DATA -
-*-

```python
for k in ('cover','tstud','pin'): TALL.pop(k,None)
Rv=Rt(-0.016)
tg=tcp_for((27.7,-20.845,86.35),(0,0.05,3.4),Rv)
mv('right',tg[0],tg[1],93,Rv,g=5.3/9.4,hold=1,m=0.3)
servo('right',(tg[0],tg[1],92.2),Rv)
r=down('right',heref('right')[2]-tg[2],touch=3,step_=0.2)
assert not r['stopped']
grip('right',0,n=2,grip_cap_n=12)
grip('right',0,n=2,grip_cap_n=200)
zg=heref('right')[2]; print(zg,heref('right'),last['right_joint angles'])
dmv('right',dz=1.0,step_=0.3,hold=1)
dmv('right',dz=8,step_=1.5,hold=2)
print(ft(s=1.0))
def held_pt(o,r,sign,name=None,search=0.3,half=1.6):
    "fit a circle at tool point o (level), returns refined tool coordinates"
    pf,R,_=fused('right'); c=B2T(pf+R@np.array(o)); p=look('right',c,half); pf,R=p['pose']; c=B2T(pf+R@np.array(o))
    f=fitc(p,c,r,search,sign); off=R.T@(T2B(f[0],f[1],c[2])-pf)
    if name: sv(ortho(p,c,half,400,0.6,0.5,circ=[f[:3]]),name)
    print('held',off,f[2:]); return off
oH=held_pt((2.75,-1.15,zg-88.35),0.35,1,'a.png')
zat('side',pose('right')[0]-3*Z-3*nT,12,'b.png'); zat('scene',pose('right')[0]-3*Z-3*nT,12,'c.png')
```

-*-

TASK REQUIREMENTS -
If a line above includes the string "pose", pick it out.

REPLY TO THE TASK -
    pf,R,_=fused('right'); c=B2T(pf+R@np.array(o)); p=look('right',c,half); pf,R=p['pose']; c=B2T(pf+R@np.array(o))
zat('side',pose('right')[0]-3*Z-3*nT,12,'b.png'); zat('scene',pose('right')[0]-3*Z-3*nT,12,'c.png')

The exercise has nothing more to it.